Until Damien feinted left and slashed right, his blade cutting across the black wound.
Ivaan screamed. Smoke burst from the hole as if he’d struck a raw nerve. The parasite’s shriek echoed through the air, wordless but furious.
For a moment, Damien thought he’d struck something vital — until Ivaan’s eyes snapped open, glowing with murderous red light.
“You… dare.”
Booooom!
The next blast of essence threw Damien halfway across the clearing. His body hit a broken pillar, bones cracking audibly. Fenrir stirred weakly in the distance, Aquila twitching its wings, both too injured to move.

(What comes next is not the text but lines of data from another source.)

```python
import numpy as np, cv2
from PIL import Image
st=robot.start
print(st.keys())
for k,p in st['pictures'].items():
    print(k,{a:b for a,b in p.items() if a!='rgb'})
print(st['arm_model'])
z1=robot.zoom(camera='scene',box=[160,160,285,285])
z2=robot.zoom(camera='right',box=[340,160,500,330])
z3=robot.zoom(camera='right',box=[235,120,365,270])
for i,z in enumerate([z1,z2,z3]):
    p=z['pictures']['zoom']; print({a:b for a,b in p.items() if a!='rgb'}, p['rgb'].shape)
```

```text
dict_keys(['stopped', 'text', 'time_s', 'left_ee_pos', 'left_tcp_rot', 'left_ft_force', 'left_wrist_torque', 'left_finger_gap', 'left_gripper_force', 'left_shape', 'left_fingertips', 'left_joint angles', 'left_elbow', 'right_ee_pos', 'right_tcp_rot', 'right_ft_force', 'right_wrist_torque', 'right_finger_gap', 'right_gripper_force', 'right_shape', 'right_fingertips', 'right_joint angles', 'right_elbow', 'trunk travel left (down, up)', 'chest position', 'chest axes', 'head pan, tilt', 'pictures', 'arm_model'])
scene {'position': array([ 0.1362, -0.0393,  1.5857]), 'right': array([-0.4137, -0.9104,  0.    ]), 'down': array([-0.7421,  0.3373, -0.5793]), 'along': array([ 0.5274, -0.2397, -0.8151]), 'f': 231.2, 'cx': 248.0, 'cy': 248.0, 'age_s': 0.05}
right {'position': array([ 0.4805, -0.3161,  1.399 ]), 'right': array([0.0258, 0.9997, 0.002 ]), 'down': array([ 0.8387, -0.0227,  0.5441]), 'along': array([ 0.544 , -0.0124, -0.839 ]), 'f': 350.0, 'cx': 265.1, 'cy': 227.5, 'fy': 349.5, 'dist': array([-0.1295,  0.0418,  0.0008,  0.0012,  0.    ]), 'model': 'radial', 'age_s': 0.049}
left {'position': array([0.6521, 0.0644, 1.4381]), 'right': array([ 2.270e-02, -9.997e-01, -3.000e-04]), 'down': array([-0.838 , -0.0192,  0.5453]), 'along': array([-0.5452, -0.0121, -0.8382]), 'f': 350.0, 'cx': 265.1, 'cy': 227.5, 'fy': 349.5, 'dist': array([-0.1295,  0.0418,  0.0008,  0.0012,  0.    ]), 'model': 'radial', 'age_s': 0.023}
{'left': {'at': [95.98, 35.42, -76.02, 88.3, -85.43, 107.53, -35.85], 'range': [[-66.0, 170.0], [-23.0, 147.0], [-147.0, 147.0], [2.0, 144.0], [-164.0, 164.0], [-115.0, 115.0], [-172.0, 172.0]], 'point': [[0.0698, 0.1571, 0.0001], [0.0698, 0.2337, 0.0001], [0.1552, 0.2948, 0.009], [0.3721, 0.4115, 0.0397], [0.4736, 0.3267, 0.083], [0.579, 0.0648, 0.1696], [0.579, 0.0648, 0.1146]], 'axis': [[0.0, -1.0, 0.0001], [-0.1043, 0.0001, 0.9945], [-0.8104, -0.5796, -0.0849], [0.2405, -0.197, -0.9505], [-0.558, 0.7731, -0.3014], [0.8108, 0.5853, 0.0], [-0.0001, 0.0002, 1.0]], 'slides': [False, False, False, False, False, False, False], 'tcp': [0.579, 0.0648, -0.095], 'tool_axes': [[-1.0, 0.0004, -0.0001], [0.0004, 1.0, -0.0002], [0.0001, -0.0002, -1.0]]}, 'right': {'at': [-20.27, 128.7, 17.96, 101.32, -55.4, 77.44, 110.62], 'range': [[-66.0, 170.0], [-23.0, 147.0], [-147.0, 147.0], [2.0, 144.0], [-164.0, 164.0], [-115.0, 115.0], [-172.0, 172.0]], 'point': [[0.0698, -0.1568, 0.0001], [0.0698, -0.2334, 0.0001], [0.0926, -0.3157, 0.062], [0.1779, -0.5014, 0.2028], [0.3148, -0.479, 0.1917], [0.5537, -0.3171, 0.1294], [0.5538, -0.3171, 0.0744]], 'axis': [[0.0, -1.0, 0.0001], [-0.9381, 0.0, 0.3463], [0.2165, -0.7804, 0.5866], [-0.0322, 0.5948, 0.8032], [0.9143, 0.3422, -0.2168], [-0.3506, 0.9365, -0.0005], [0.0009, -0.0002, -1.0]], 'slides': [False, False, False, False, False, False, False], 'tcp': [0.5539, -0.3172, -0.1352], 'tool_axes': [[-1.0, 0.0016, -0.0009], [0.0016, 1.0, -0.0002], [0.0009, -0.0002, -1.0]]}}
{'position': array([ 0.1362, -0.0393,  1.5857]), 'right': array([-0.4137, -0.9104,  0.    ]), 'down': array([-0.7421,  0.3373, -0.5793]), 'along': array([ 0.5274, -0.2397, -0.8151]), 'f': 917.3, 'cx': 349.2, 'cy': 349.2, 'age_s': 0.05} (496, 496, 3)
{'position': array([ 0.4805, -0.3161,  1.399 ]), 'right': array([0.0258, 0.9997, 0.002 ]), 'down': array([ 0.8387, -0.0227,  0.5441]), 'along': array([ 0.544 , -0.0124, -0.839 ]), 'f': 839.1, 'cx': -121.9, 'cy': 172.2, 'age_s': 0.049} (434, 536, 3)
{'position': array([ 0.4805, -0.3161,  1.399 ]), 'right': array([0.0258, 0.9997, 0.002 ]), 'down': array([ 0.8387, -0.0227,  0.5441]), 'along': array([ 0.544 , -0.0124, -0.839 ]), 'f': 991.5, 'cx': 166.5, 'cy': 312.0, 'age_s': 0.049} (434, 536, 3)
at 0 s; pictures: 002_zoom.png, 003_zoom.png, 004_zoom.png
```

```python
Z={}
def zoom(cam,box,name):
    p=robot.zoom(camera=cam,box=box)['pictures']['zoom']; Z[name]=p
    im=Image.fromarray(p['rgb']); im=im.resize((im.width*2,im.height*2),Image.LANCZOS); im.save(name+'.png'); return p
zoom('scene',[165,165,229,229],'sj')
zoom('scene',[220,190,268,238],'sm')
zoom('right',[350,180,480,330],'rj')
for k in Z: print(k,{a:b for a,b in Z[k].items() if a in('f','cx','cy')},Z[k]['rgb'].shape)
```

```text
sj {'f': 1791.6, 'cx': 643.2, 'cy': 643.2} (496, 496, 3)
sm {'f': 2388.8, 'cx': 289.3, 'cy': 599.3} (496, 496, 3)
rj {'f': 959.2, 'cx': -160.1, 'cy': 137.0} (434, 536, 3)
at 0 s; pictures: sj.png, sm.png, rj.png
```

Damien gasped for air, vision swimming. His limbs wouldn’t obey him anymore. He tried to lift his sword but his hand trembled too much.
Ivaan — or whatever was inside him — stalked forward slowly, each step deliberate. The air itself warped around him.
“Change of plans,” the parasite whispered through Ivaan’s mouth.
It reached down and grabbed Damien by the throat, lifting him effortlessly off the ground. The pressure made his vision blur, spots of color bursting in his sight.
“I was going to kill you,” it hissed, voice echoing with multiple tones. “But your core… your essence… feels exquisite.”
Damien clawed weakly at its arm, his aura flickering in protest. “You… won’t… have it…”
“Oh,” the voice purred, “I will.”
The parasite-controlled general’s grin widened, and the runes on the ground began to glow again — brighter than before, reacting to his presence.
“You’ll open the Gate for me.”
The ground beneath them began to hum, the sound deep and resonant. The blood runes reignited. The Gate pulsed once, like a heartbeat.
And Damien, gasping for air, realized — this wasn’t a fight anymore. He just turned into an ingredient.